Вечером Алонсо сидел у деда в его комнате на втором этаже и рассказывал о разговоре с Пако Эль-Реем, оставившем у него впечатление чего-то до крайности неудачного и нелепого. Одна деталь в его рассказе очень заинтересовала Ибрагима.
— Ты говоришь, что после встречи ты воображал другой вариант разговора? И что эти мысли долго преследовали тебя, хотя ничего конкретного в них не было. Верно?
— Да, что-то в этом роде.
— Точно такие же переживания были у моего отца после того, как Франсиско проделал трюк с письмом о рождении племянника. Можно предположить, что, поскольку Омар был непосредственно втянут в сферу того изменения, которое Франсиско произвел с реальностью, его сознание имело частичный доступ к измененному витку. Но не такой отчетливый, как ум самого орбинавта. Поэтому воспоминания о том, что произошло в ином варианте яви, представились ему бессмысленным порождением его собственного воображения и вскоре исчезли.
— Что?! — вскричал Алонсо, когда до него дошел смысл сказанного. — Ты хочешь сказать, что у меня с Пако действительно произошел какой-то разговор, а затем он изменил реальность, и воспоминания о том разговоре сначала приняли вид нелепых фантазий, а потом и вовсе стерлись? То есть этот Пако — живой, ходящий между нами орбинавт?!
— Я допускаю такую возможность, — признал дед. — Попытайся вспомнить эти свои нелепые, как ты их называешь, фантазии.
Алонсо задумался. Воспоминания ускользали. Вместо них опять непрошено возникал облик Росарио.
Наконец он откликнулся:
— В этой фантазии я спросил его, знает ли он что-то об орбинавтах. Он ответил, что знает и что он и Франсиско — одно лицо. Что за ерунда! Как может человек, родившийся этак полтораста лет назад, выглядеть сегодня от силы на двадцать пять лет?!
— Ты не помнишь, что он еще говорил? — спросил старик.
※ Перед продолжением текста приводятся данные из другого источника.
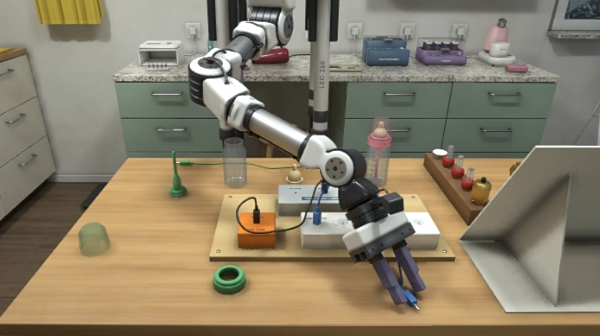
— Потом он меня о чем-то спрашивал, и мой ответ ему не понравился. Нет, не так! — Алонсо наморщился и потер лоб. — Не то чтобы не понравился, а он как будто спрашивал для того, чтобы решить, рассказывать мне что-то или нет. И, получив ответ, решил не делать этого. К сожалению, ни его вопроса, ни своего ответа я не помню.
— Очень похоже на то, что между вами действительно состоялся такой разговор.
— Значит, он все-таки орбинавт! — заключил Алонсо.
— Да, только он не хочет делиться своими знаниями, и с этим ничего не поделаешь!
«Как жаль», — думал Алонсо, понимая, что Пако, орбинавт он или нет, имеет полное право не делиться ни с кем своим опытом.
Ибрагим пожевал губами, вглядываясь в какие-то свои мысли.
— Отчего мы боимся смерти?! — спросил он вдруг.
Алонсо непонимающе взглянул на деда.
— Почему все живые существа боятся смерти? — снова заговорил Ибрагим. — Если смерть — это прекращение бытия, то после смерти меня уже не будет, поэтому нельзя сказать, что смерть — это нечто ужасное, так как некому будет испытывать ужас. Если же это не конец существования и душа или разум продолжает свое бытие, то что же в этом страшного?
— Может быть, — предположил Алонсо, не зная, почему дед заговорил об этом, и холодея от своих предположений на этот счет, — это страх перед теми страданиями, которые зачастую сопровождают процесс умирания… Ведь люди нередко умирают больными, что доставляет их телу изрядные мучения. Кроме того, людей часто убивают. Вероятно, мы принимаем страх боли за страх смерти.
— Да, ты прав. Кроме того, нам мучительно не хочется расставаться с привычным миром и с любимыми людьми. Добавь к этому и страх неизвестности. Я скоро умру, Алонсо. — Все эти фразы Ибрагим произносил одинаковым будничным тоном, отчего внук даже не успел испугаться. У него просто возникло странное ощущение, будто дед принял неверное решение и что его еще можно отговорить.
— Неужели тебе больше не нравится жить? — спросил он тихо.
— Еще как нравится! — Дед поднял на него глаза. — Но разве от этого что-то зависит?